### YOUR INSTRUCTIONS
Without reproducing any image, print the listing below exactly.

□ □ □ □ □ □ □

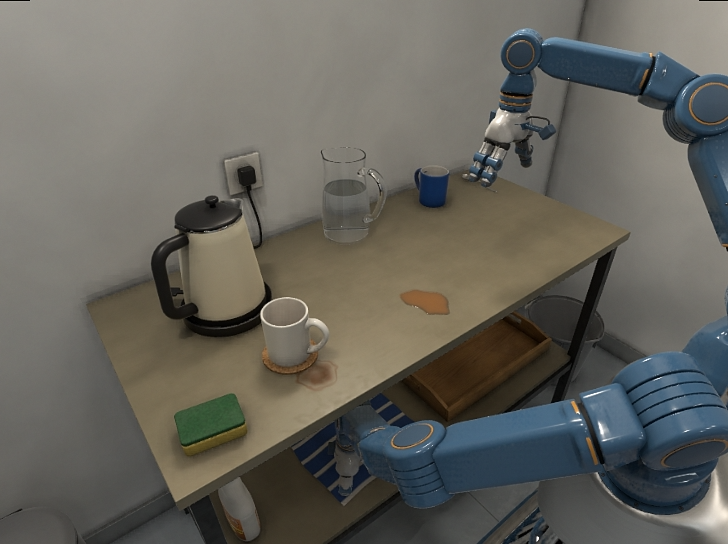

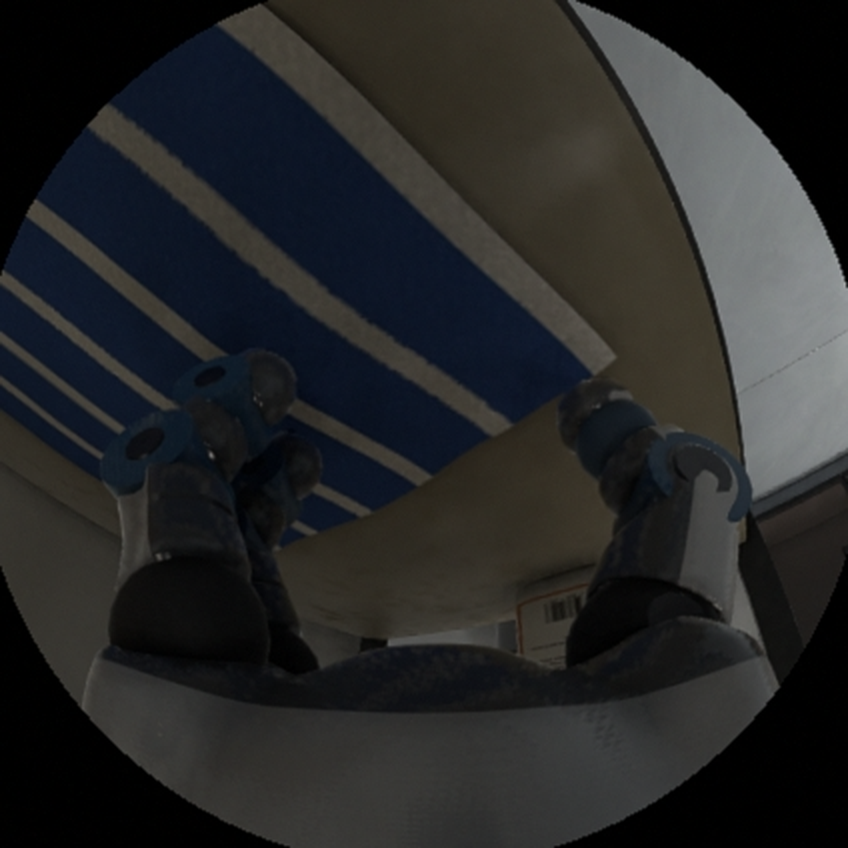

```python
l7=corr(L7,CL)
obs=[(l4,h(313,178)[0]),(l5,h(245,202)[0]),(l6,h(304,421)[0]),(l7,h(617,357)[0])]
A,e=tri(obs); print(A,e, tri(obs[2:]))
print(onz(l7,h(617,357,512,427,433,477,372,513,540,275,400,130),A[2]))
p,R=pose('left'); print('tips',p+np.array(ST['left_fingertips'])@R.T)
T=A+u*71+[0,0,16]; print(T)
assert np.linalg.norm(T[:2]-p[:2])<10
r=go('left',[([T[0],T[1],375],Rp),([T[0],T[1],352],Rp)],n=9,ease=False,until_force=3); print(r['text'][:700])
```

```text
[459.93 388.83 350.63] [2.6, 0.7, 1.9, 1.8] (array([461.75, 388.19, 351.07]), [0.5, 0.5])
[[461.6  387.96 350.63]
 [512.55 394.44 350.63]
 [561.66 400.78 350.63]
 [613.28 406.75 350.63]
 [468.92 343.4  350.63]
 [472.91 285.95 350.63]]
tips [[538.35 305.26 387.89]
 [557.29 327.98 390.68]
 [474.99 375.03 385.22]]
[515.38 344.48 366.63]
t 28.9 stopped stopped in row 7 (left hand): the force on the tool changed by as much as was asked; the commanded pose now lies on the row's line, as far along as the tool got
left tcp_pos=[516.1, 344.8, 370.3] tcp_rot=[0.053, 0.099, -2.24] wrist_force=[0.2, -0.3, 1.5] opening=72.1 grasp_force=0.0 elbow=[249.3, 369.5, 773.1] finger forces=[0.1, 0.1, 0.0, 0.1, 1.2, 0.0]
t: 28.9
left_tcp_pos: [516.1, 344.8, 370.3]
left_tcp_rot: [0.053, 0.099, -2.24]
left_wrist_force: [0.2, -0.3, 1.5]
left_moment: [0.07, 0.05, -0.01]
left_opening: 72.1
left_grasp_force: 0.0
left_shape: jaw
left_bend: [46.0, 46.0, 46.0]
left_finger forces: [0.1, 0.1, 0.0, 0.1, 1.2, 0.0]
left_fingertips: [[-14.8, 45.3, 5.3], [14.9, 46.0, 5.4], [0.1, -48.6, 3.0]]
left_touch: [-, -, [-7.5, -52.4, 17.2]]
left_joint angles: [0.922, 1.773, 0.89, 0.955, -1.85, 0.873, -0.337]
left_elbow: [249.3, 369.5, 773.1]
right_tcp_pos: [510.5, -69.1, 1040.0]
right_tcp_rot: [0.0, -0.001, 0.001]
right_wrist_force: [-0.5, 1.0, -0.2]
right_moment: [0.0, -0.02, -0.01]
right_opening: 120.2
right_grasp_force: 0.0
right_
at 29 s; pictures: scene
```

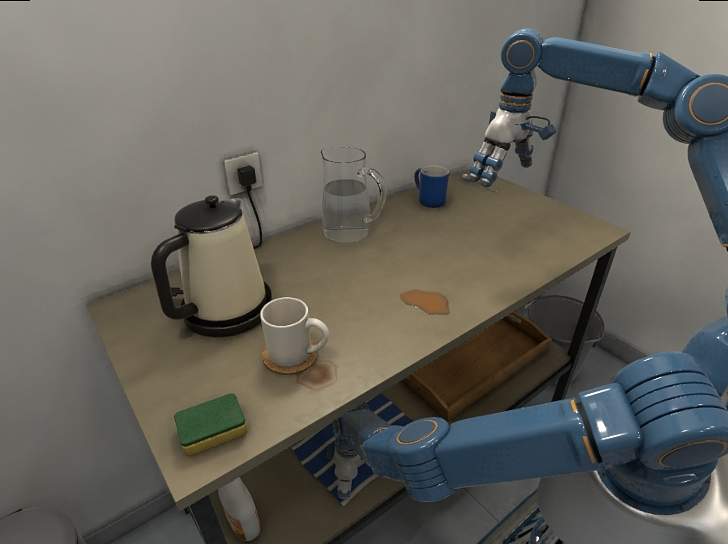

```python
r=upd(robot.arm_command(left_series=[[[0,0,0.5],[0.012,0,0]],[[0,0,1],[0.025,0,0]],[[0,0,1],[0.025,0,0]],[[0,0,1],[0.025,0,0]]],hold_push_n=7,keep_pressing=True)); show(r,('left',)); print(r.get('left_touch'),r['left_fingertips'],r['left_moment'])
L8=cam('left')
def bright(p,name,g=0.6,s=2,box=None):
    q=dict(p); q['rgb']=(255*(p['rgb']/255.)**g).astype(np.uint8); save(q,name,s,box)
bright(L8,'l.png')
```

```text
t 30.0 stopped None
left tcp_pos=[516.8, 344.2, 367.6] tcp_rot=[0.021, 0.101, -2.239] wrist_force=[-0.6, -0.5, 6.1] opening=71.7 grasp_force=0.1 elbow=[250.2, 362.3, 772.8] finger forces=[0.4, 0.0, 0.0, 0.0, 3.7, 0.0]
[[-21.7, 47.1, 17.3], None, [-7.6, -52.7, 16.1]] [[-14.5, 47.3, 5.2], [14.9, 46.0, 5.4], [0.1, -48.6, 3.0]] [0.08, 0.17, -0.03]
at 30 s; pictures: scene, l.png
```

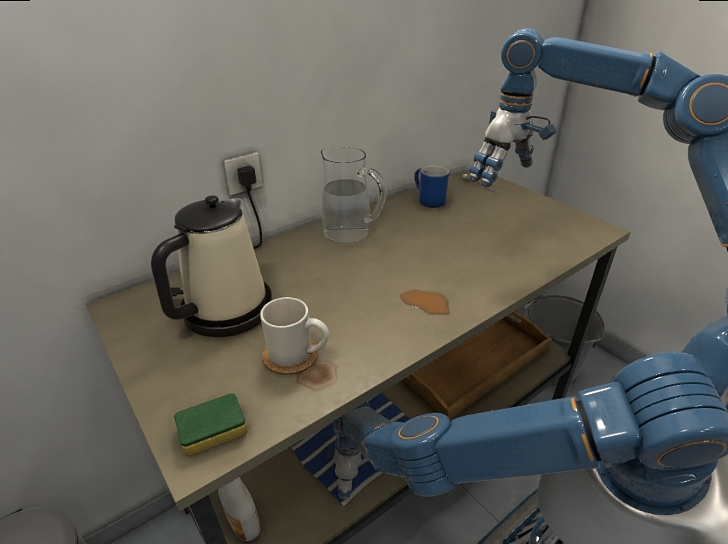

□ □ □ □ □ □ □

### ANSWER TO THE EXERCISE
```python
l7=corr(L7,CL)
obs=[(l4,h(313,178)[0]),(l5,h(245,202)[0]),(l6,h(304,421)[0]),(l7,h(617,357)[0])]
A,e=tri(obs); print(A,e, tri(obs[2:]))
print(onz(l7,h(617,357,512,427,433,477,372,513,540,275,400,130),A[2]))
p,R=pose('left'); print('tips',p+np.array(ST['left_fingertips'])@R.T)
T=A+u*71+[0,0,16]; print(T)
assert np.linalg.norm(T[:2]-p[:2])<10
r=go('left',[([T[0],T[1],375],Rp),([T[0],T[1],352],Rp)],n=9,ease=False,until_force=3); print(r['text'][:700])
```

```text
[459.93 388.83 350.63] [2.6, 0.7, 1.9, 1.8] (array([461.75, 388.19, 351.07]), [0.5, 0.5])
[[461.6  387.96 350.63]
 [512.55 394.44 350.63]
 [561.66 400.78 350.63]
 [613.28 406.75 350.63]
 [468.92 343.4  350.63]
 [472.91 285.95 350.63]]
tips [[538.35 305.26 387.89]
 [557.29 327.98 390.68]
 [474.99 375.03 385.22]]
[515.38 344.48 366.63]
t 28.9 stopped stopped in row 7 (left hand): the force on the tool changed by as much as was asked; the commanded pose now lies on the row's line, as far along as the tool got
left tcp_pos=[516.1, 344.8, 370.3] tcp_rot=[0.053, 0.099, -2.24] wrist_force=[0.2, -0.3, 1.5] opening=72.1 grasp_force=0.0 elbow=[249.3, 369.5, 773.1] finger forces=[0.1, 0.1, 0.0, 0.1, 1.2, 0.0]
t: 28.9
left_tcp_pos: [516.1, 344.8, 370.3]
left_tcp_rot: [0.053, 0.099, -2.24]
left_wrist_force: [0.2, -0.3, 1.5]
left_moment: [0.07, 0.05, -0.01]
left_opening: 72.1
left_grasp_force: 0.0
left_shape: jaw
left_bend: [46.0, 46.0, 46.0]
left_finger forces: [0.1, 0.1, 0.0, 0.1, 1.2, 0.0]
left_fingertips: [[-14.8, 45.3, 5.3], [14.9, 46.0, 5.4], [0.1, -48.6, 3.0]]
left_touch: [-, -, [-7.5, -52.4, 17.2]]
left_joint angles: [0.922, 1.773, 0.89, 0.955, -1.85, 0.873, -0.337]
left_elbow: [249.3, 369.5, 773.1]
right_tcp_pos: [510.5, -69.1, 1040.0]
right_tcp_rot: [0.0, -0.001, 0.001]
right_wrist_force: [-0.5, 1.0, -0.2]
right_moment: [0.0, -0.02, -0.01]
right_opening: 120.2
right_grasp_force: 0.0
right_
at 29 s; pictures: scene
```


```python
r=upd(robot.arm_command(left_series=[[[0,0,0.5],[0.012,0,0]],[[0,0,1],[0.025,0,0]],[[0,0,1],[0.025,0,0]],[[0,0,1],[0.025,0,0]]],hold_push_n=7,keep_pressing=True)); show(r,('left',)); print(r.get('left_touch'),r['left_fingertips'],r['left_moment'])
L8=cam('left')
def bright(p,name,g=0.6,s=2,box=None):
    q=dict(p); q['rgb']=(255*(p['rgb']/255.)**g).astype(np.uint8); save(q,name,s,box)
bright(L8,'l.png')
```

```text
t 30.0 stopped None
left tcp_pos=[516.8, 344.2, 367.6] tcp_rot=[0.021, 0.101, -2.239] wrist_force=[-0.6, -0.5, 6.1] opening=71.7 grasp_force=0.1 elbow=[250.2, 362.3, 772.8] finger forces=[0.4, 0.0, 0.0, 0.0, 3.7, 0.0]
[[-21.7, 47.1, 17.3], None, [-7.6, -52.7, 16.1]] [[-14.5, 47.3, 5.2], [14.9, 46.0, 5.4], [0.1, -48.6, 3.0]] [0.08, 0.17, -0.03]
at 30 s; pictures: scene, l.png
```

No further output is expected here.